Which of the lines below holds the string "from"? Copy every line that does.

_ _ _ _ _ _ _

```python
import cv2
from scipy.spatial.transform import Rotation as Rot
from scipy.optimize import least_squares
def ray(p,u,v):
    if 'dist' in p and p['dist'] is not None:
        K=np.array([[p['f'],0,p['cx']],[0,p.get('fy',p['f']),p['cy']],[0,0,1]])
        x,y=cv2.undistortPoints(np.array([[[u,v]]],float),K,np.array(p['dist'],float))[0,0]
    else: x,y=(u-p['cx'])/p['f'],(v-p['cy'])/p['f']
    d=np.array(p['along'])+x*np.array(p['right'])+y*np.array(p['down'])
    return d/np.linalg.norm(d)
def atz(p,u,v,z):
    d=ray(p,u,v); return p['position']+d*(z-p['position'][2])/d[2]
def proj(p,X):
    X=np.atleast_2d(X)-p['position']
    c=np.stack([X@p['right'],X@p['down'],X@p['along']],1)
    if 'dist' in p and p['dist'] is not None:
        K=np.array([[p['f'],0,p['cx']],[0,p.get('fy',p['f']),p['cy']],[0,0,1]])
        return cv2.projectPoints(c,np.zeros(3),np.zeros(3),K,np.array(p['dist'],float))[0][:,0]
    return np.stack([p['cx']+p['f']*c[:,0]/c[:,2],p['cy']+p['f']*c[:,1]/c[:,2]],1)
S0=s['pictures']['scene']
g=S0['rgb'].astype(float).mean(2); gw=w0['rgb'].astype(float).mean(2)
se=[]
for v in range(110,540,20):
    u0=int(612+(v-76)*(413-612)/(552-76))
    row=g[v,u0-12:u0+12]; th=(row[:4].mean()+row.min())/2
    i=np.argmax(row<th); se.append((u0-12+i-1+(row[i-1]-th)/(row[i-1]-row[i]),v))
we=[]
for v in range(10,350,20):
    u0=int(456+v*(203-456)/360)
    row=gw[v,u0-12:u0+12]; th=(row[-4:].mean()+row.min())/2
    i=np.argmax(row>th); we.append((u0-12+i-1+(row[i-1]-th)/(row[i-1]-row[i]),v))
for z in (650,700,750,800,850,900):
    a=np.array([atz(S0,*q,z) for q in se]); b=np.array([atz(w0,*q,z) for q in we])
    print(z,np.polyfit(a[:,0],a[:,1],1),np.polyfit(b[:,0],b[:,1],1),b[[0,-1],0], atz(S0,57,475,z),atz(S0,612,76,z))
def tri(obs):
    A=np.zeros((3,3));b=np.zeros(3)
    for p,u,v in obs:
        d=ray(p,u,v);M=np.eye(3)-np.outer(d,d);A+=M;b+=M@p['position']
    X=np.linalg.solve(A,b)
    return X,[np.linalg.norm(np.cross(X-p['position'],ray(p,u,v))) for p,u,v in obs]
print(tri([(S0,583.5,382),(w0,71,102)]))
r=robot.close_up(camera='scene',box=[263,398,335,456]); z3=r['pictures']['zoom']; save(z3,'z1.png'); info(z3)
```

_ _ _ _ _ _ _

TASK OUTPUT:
from scipy.spatial.transform import Rotation as Rot
from scipy.optimize import least_squares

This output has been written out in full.